Friday 13 November 2020

Spanakopita, Greek Spinach & Feta Filo Pie


A surfeit of chard at the allotment led me to make this recipe. It is not the kids favourite ingredient, but feta and garlic are. And the filo pastry gave it a surprise crisps like topping. What's not to like?

Serves 4 

1 pack filo pastry
500g spinach or chard
300g feta
4 large free range eggs
1 onion, peeled and finely diced
1 large garlic clove, peeled and crushed
1 tsp dried Greek oregano or thyme
1 coffee cup olive oil

Wash the spinach and roughly chop. Heat 1 tsp of olive oil in a saucepan, cram the spinach in and wilt it. Turn off the heat and leave to cool whilst you prepare the rest of the filling.

Beat the eggs into a small mixing bowl. Crumble in the feta, and stir in the diced onion, garlic, and oregano.  Roughly chop the cooled wilted spinach some more if you like, and stir into the egg and cheese mixture. Season with pepper, and sparingly with salt as the feta is quite salty.

Brush a lasagna type baking dish, just smaller than your filo pastry sheets, with olive oil. Place the remaining filo sheets on a clean work surface and smear the first one with about 2 tbsp of olive oil. I started off brushing on oil but found didn't spread easily and found by far the most effective method was to smear the oil with my hands.

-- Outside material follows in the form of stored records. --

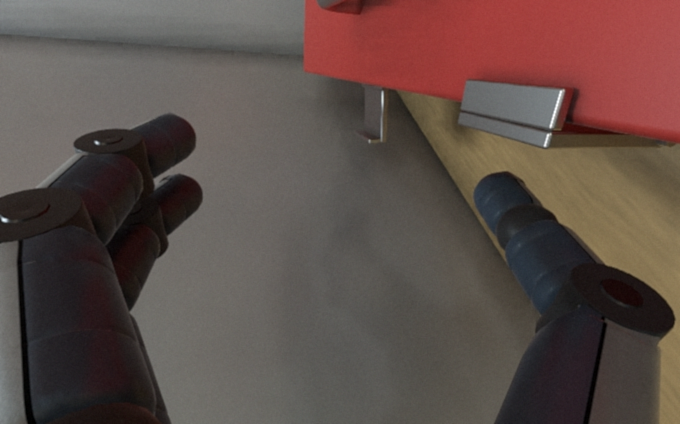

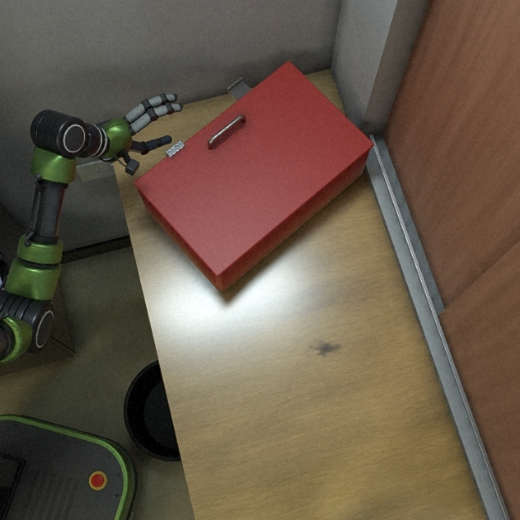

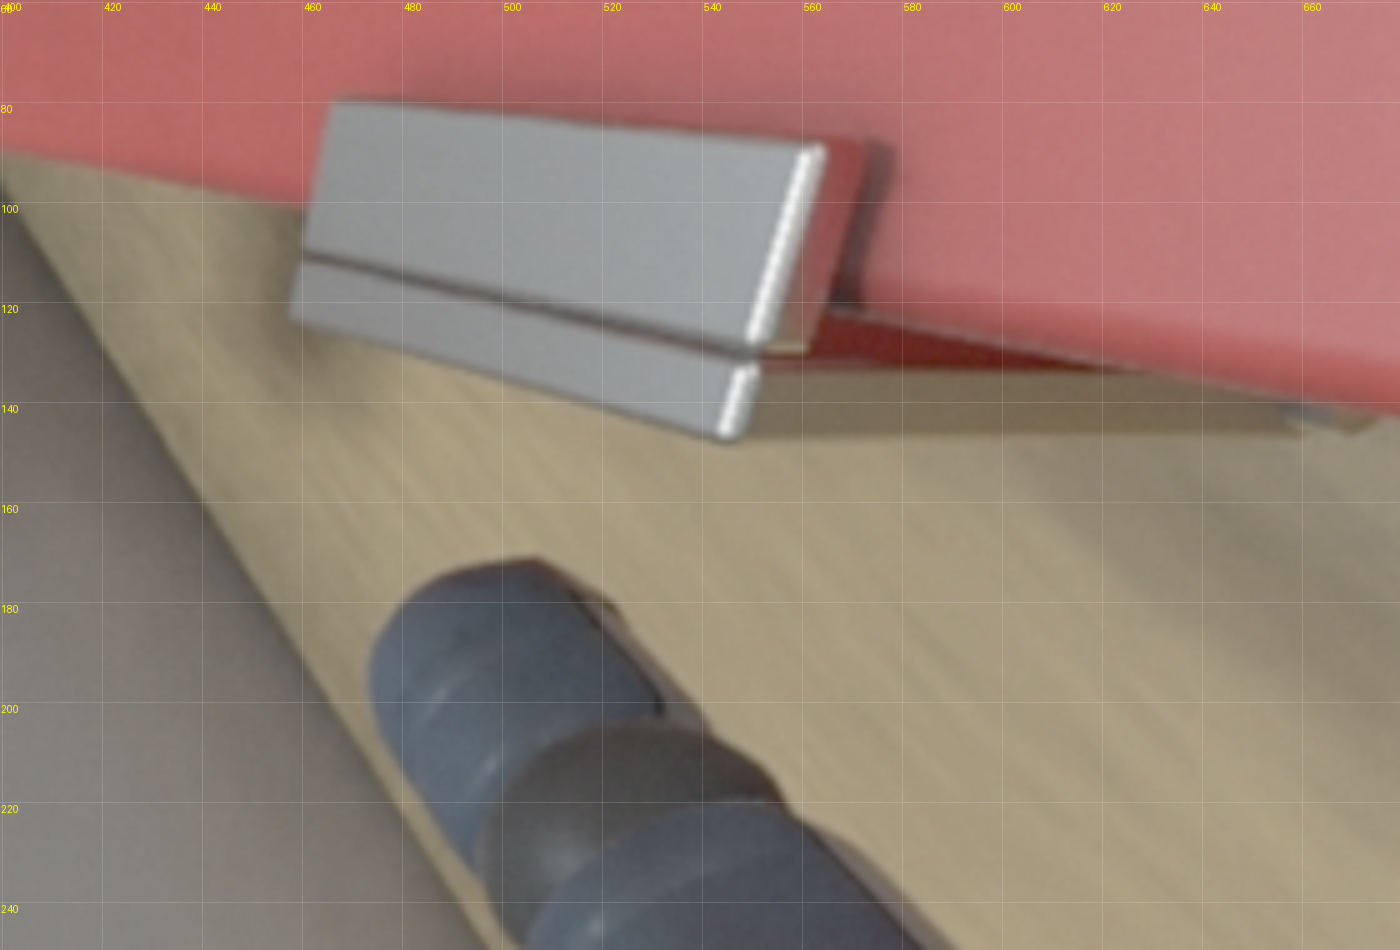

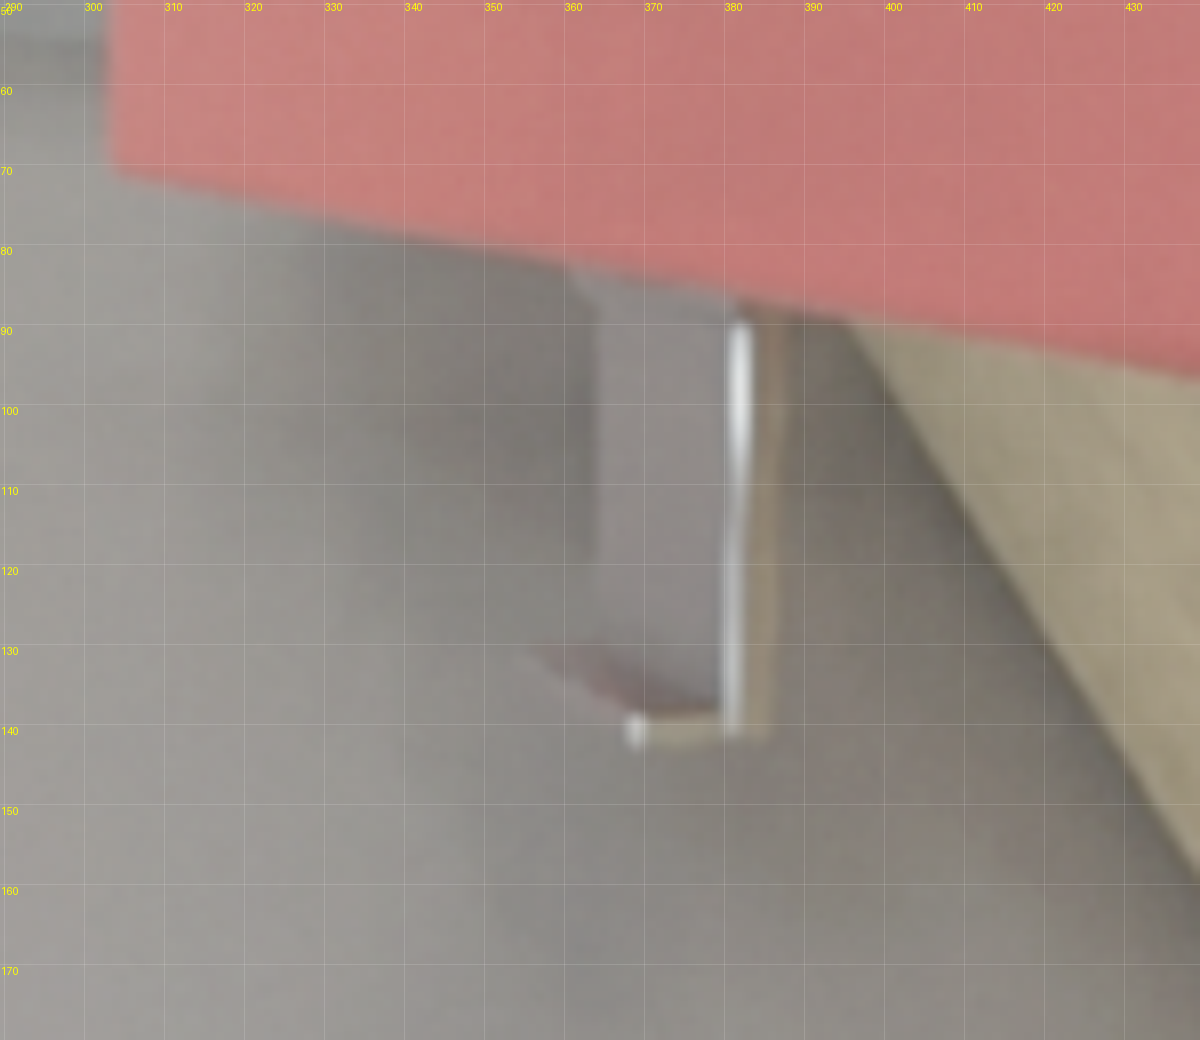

Smearing the top of each filo sheet one at a time, line your baking dish with about 1/3rd of the pastry. Overhanging pastry is fine, even desirable.

Once the baking dish is lined with about 1/3rd of the pastry, fill it with the spinach mixture. Then continue to oil the remaining filo sheets one by one and place them on top of the filling, wrinkly them up if necessary so they don't hang over the sides of the dish. Fold up any overhanging pastry and brush the top with a little extra oil.

Bake for 40 minutes at 180C, or until the top is a deep golden brown.